Tulus – Evil 1999 – Review


Evil 1999 (Hammerheart)
by Paul Lee

I love getting black metal that’s sung in Norwegian. The lyrics could be completely inane, but I wouldn’t know it and I’m not about to buy a Norwegian dictionary, so I can focus on the music at hand. Tulus are obviously proud of their Nordic heritage and play raw, classic black metal with plenty of traditional metal influences. Their sound ranges from Mayhem to Satyricon to Darkthrone and even some Helmet, for Christ’s sakes! Also mixed into their stew are classic thrash and death metal flavors.

In their other incarnation, Tulus are the hired axes for fellow Norwegian Galder and his killer band, Old Man’s Child. Certainly Galder’s influence is felt on Evil 1999, but what makes Tulus so kick-ass is that they meld their influences by adding some novel twists. The bass player takes a very prominent part in the sound with a Helmet-like thud in the crunch of “Draug,” which also breaks down into a mellow, almost bluesy section. I love the guitar, drums, and keys in black metal, but thank God a bass player is getting to show his meddle in the metal. The song “Sjel” starts off with an almost jazzy riff, and pace that again smacks of Helmet. I’ve never heard a black metal track like it.
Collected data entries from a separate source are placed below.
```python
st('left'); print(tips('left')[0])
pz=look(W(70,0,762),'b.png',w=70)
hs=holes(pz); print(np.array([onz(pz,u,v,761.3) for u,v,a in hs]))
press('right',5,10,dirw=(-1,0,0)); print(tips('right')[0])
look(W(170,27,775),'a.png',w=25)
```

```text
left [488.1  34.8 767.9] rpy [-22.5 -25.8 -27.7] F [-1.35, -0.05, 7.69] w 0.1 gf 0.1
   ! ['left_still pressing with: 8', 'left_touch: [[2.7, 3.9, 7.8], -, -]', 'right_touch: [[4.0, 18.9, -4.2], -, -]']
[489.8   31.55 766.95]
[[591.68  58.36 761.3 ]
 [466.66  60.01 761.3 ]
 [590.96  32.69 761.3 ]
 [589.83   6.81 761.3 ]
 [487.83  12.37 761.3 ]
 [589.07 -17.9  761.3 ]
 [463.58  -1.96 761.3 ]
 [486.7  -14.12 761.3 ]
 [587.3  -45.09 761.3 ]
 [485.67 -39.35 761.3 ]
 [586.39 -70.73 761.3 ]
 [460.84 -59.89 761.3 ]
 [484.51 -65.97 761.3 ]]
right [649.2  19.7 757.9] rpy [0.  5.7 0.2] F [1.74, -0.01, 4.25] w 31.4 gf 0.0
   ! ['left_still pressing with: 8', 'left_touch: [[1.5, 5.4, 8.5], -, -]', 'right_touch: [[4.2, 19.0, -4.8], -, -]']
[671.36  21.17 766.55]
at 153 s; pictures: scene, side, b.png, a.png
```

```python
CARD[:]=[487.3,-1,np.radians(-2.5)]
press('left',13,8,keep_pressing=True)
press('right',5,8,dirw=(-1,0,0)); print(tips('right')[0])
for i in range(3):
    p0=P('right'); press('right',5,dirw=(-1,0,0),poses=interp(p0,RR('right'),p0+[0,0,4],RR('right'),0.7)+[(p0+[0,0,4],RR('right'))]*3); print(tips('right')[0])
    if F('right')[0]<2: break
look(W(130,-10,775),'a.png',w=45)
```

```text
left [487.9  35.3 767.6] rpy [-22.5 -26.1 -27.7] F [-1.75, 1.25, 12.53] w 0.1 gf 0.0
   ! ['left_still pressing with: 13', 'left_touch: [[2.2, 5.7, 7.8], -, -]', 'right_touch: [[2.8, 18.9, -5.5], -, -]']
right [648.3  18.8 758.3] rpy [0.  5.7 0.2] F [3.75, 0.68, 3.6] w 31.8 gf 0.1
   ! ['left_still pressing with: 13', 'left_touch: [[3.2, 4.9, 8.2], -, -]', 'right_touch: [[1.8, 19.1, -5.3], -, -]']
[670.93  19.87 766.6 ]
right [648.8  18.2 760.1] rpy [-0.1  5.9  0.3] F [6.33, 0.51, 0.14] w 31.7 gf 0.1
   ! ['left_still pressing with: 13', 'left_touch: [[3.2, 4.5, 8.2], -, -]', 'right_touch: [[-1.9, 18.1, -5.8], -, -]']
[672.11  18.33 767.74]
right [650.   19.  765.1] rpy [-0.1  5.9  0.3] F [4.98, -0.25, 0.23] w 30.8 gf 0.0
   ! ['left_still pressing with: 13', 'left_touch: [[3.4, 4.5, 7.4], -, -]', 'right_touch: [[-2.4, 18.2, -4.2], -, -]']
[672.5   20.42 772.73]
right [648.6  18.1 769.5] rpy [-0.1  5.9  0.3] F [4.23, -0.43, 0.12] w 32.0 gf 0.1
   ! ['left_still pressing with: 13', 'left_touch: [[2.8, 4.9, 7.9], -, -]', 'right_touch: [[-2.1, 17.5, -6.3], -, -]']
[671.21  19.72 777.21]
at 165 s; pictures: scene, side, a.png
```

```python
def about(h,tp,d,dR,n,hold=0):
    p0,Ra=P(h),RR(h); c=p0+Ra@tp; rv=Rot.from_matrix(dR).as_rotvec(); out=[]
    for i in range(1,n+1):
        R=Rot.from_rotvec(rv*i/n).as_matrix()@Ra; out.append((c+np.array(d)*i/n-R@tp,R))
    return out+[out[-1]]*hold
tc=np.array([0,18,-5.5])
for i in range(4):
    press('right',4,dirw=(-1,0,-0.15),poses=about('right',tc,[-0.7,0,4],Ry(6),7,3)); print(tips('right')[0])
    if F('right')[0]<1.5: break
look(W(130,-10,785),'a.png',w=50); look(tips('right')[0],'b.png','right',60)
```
Dissecting the elements of Tulus’ excellence is hard, but it must be their unique approach and pure passion for black metal that elevates them to a higher plane. Evil 1999 is, by far, one of the most deadly releases to come out of Norway this year, and one of my favorites. According to the bio, Tulus has released another CD on Hot Records (owned by one of the guys in Dimmu Borgir). You must have this disc if you truly hunger for black or any sort of European dark metal.